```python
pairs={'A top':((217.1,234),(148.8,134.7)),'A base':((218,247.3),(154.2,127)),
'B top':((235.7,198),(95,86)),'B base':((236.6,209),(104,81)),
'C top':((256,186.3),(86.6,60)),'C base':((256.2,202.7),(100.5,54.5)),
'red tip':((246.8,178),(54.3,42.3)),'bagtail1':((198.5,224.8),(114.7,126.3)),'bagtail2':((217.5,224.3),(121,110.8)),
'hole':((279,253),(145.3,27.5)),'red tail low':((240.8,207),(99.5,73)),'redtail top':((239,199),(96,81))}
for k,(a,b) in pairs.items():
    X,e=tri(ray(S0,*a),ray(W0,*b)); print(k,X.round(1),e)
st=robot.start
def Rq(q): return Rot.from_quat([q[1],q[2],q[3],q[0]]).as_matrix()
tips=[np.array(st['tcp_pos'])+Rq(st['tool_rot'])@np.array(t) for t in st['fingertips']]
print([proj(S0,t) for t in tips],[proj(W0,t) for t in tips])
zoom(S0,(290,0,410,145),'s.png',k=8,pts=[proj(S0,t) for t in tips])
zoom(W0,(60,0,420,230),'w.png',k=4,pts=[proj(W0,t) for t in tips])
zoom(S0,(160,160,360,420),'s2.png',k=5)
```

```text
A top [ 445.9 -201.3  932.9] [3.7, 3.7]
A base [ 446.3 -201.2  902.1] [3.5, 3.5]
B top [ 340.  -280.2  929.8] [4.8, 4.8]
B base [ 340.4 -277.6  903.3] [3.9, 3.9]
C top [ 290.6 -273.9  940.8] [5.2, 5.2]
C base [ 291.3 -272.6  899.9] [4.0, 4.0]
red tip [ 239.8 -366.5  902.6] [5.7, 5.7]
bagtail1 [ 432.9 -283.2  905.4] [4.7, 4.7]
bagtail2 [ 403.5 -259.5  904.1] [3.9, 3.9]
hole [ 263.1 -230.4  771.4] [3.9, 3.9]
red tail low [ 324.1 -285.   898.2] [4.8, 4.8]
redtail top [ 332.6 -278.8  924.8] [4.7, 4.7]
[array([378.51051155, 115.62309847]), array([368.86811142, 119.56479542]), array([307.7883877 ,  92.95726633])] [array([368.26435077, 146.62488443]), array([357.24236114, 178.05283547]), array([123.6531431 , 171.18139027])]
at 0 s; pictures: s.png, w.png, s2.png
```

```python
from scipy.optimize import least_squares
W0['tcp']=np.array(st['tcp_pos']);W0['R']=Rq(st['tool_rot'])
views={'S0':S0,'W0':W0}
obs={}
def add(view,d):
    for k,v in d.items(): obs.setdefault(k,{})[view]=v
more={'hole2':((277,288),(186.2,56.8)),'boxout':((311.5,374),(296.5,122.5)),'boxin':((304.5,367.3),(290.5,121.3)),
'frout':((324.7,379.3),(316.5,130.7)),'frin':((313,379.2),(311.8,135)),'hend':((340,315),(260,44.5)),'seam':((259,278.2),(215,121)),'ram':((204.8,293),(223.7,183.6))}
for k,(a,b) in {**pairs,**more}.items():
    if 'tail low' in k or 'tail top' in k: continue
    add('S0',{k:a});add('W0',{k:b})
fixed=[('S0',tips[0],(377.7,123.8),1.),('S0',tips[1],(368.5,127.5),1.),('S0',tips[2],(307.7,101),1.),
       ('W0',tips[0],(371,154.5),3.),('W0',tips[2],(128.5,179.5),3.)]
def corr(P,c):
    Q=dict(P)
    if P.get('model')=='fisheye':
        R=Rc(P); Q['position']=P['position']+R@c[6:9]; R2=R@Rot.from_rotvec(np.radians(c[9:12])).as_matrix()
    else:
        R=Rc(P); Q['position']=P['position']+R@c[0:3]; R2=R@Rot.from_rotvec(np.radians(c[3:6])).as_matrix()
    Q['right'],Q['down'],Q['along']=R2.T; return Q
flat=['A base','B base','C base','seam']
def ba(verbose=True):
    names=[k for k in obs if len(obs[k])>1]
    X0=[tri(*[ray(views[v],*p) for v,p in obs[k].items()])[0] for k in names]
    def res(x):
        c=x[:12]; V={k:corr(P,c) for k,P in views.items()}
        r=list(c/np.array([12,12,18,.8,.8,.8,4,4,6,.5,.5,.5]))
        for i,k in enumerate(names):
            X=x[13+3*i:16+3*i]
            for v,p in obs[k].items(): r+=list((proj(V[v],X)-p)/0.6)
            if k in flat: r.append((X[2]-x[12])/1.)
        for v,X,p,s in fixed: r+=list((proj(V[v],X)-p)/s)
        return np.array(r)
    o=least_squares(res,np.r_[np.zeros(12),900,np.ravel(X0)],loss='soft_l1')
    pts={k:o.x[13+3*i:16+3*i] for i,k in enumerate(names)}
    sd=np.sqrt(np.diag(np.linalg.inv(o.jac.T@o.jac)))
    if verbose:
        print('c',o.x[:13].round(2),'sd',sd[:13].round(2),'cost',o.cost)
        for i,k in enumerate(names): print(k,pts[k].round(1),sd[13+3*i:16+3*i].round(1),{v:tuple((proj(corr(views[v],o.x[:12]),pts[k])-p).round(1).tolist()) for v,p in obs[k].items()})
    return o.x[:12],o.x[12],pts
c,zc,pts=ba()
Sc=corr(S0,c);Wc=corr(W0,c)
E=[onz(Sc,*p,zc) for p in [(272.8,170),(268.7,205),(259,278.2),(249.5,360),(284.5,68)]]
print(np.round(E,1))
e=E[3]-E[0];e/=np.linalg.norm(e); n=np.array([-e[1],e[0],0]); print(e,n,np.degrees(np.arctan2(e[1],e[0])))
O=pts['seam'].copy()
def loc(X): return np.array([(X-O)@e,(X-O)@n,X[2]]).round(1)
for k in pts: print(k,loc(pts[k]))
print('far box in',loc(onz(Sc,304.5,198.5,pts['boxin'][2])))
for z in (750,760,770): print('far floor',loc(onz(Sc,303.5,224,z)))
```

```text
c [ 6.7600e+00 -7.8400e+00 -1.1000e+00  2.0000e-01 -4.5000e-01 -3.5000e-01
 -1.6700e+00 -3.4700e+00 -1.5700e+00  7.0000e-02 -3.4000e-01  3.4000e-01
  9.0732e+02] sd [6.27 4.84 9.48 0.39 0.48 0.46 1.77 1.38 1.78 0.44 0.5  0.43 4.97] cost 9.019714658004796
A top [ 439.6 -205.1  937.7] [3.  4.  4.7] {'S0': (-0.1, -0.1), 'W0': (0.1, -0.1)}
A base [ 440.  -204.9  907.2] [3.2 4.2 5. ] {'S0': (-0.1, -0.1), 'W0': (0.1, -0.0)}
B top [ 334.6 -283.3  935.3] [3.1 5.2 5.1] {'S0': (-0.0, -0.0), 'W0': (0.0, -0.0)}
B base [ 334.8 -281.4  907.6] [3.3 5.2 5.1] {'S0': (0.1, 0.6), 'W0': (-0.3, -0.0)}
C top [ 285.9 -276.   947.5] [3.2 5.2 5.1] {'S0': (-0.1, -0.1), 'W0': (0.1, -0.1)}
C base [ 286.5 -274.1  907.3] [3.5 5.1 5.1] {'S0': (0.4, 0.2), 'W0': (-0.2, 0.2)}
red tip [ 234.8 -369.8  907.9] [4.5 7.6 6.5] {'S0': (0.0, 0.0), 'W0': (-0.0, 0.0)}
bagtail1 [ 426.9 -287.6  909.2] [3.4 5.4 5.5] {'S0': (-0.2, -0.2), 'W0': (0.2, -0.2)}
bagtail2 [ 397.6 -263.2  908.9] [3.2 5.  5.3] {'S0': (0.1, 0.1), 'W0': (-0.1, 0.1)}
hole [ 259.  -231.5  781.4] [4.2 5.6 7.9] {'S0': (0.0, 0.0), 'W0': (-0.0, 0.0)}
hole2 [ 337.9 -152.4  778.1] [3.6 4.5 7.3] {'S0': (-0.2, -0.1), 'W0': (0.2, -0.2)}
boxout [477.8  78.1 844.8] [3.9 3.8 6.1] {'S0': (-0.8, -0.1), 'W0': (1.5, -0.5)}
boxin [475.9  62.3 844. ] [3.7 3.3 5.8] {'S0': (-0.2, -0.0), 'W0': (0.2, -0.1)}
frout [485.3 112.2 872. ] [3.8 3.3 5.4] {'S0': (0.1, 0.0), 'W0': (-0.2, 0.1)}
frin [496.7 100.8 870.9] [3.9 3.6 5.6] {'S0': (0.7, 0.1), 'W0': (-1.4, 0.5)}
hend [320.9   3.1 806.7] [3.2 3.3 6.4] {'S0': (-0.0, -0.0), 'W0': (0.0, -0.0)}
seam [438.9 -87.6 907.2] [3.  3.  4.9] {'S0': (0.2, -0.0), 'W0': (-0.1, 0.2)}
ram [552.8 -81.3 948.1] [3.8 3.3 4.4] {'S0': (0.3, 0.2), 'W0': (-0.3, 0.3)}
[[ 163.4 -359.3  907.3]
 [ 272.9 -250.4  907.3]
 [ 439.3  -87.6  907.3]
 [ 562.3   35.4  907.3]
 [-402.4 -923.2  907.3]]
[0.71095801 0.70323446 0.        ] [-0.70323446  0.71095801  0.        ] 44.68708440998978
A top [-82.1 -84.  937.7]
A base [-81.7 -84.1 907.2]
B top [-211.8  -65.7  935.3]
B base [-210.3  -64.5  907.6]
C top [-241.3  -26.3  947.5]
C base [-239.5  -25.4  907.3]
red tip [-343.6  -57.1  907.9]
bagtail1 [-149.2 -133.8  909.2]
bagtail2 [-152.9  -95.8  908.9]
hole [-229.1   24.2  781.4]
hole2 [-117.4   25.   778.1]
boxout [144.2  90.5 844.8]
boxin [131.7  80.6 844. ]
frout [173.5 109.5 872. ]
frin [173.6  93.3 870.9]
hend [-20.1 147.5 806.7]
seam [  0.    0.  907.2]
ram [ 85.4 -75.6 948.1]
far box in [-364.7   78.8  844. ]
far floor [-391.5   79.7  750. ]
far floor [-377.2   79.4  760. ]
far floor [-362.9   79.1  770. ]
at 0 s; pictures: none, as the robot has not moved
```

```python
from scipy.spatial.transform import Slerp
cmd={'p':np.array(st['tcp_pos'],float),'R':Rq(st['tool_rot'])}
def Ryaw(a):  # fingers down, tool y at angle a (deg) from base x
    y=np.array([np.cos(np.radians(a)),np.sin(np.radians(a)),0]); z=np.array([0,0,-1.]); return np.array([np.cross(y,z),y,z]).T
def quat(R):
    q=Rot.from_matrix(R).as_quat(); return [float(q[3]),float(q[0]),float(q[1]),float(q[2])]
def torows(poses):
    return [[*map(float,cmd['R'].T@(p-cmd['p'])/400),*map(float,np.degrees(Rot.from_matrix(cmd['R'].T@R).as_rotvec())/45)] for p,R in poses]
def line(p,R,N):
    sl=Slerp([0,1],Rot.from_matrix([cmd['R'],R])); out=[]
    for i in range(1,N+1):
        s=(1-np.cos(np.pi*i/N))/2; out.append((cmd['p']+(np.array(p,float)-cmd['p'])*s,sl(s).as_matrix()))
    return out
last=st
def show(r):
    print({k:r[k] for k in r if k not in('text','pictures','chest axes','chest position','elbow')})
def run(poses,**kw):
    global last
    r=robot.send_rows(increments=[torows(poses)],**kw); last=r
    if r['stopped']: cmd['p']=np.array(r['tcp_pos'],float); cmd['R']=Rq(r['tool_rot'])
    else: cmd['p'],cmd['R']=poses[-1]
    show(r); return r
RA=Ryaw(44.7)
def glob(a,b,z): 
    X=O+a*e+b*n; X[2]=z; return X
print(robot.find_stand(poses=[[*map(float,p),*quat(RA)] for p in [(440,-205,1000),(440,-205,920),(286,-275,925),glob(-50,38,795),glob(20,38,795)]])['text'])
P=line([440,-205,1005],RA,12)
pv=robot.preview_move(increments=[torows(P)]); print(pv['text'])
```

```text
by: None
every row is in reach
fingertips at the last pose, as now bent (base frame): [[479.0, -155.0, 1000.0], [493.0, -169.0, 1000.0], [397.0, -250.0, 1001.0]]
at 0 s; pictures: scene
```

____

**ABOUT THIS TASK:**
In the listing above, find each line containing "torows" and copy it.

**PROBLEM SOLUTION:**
def torows(poses):
    r=robot.send_rows(increments=[torows(poses)],**kw); last=r
pv=robot.preview_move(increments=[torows(P)]); print(pv['text'])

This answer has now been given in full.